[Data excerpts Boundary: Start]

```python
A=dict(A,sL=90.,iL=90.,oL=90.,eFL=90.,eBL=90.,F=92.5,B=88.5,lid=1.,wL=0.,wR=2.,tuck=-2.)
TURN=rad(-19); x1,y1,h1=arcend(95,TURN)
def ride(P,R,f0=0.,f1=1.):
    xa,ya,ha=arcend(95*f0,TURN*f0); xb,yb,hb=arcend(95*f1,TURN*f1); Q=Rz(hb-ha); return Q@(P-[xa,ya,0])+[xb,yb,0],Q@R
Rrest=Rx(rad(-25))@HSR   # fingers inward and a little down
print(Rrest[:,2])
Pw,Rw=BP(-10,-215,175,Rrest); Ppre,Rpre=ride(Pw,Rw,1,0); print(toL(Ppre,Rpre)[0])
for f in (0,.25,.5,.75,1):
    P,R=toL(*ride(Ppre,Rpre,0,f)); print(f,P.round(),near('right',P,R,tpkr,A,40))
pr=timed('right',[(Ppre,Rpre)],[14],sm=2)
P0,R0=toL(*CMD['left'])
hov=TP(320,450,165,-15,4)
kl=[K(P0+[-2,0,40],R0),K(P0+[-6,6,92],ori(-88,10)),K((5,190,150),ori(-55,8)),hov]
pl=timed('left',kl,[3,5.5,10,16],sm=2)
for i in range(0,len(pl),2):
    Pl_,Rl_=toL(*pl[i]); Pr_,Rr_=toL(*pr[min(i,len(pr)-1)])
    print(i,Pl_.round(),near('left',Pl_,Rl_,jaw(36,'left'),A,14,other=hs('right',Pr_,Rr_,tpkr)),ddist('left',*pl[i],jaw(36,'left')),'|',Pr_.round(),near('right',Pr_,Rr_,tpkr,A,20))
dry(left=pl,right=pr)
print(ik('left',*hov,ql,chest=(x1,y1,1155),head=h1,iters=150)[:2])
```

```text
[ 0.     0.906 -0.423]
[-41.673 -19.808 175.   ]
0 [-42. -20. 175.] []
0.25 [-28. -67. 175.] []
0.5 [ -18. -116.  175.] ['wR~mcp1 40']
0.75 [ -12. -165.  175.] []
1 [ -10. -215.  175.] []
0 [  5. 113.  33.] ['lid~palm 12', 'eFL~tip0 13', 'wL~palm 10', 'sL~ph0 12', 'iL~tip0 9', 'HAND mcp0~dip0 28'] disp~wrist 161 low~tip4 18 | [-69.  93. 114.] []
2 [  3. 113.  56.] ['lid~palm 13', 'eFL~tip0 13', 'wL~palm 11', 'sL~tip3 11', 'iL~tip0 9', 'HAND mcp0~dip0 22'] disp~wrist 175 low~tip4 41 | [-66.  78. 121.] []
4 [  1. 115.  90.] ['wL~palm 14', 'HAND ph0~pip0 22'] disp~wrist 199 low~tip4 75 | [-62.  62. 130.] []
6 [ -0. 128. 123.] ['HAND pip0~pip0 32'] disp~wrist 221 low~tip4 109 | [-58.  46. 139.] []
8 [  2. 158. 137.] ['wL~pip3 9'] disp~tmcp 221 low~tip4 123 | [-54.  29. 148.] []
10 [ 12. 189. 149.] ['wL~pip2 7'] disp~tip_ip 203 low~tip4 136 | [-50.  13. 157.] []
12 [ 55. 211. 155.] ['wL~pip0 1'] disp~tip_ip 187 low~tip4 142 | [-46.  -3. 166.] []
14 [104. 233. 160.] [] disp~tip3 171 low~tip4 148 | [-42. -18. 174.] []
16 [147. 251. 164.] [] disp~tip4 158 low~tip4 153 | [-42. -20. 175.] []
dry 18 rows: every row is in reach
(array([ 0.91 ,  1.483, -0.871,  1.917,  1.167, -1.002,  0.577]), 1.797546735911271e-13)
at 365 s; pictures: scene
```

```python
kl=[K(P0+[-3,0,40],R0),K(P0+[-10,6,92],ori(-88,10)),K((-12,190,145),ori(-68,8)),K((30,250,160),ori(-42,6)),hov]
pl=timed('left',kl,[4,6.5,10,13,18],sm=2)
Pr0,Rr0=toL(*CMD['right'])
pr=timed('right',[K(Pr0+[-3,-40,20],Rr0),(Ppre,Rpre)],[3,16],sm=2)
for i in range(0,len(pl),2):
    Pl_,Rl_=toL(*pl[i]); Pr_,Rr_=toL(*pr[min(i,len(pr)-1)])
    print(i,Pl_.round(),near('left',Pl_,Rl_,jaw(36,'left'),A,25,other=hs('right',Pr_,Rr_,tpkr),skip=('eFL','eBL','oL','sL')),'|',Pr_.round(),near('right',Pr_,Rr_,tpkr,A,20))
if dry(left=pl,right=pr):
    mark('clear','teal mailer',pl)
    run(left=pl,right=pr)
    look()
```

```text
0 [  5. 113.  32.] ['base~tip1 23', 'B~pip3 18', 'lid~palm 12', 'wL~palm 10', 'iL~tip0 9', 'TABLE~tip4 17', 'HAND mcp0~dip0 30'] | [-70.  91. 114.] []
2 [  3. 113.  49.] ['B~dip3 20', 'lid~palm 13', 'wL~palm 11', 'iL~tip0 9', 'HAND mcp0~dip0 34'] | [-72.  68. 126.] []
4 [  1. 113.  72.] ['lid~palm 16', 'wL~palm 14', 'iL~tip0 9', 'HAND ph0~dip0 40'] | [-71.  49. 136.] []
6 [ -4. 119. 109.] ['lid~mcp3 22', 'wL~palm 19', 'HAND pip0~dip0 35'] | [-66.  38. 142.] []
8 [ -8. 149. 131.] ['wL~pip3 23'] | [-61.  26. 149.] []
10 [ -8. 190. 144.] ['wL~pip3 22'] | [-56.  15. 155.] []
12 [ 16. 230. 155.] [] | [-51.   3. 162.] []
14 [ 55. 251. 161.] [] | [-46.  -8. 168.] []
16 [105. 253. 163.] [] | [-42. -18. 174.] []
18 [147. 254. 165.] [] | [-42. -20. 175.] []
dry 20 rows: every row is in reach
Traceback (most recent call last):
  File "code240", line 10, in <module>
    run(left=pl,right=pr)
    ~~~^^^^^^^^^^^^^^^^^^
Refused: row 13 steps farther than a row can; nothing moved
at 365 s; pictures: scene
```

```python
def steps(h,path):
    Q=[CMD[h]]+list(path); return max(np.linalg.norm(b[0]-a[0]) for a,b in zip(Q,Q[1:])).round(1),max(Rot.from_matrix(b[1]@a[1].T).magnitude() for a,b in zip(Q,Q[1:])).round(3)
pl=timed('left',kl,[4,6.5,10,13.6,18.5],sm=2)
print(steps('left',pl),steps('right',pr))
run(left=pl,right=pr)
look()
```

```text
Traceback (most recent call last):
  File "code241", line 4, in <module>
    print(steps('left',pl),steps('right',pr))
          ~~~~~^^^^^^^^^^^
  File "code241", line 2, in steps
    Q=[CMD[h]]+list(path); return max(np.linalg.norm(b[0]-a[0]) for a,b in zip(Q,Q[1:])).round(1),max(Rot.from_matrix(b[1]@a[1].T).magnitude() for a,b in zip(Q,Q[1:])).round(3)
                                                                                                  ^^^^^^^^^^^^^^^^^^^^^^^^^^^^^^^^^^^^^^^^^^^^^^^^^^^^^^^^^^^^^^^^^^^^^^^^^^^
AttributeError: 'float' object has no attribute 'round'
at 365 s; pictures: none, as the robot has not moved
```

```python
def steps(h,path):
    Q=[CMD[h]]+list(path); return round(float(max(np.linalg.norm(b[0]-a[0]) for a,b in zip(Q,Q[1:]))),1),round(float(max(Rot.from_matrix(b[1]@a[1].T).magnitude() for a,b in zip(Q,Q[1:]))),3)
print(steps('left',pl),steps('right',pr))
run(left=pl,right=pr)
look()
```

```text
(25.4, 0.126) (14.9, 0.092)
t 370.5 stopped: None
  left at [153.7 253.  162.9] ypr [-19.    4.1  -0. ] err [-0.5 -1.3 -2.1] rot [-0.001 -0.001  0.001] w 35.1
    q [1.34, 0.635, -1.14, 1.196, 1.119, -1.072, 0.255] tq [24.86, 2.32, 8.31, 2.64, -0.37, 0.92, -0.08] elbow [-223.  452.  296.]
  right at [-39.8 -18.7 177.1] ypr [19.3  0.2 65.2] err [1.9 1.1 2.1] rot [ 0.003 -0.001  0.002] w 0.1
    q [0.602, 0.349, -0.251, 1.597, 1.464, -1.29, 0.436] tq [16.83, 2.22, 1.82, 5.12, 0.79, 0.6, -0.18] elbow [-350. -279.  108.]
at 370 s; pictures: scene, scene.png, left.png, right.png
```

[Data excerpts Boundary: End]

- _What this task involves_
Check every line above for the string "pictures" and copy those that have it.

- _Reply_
at 365 s; pictures: scene
at 365 s; pictures: scene
at 365 s; pictures: none, as the robot has not moved
at 370 s; pictures: scene, scene.png, left.png, right.png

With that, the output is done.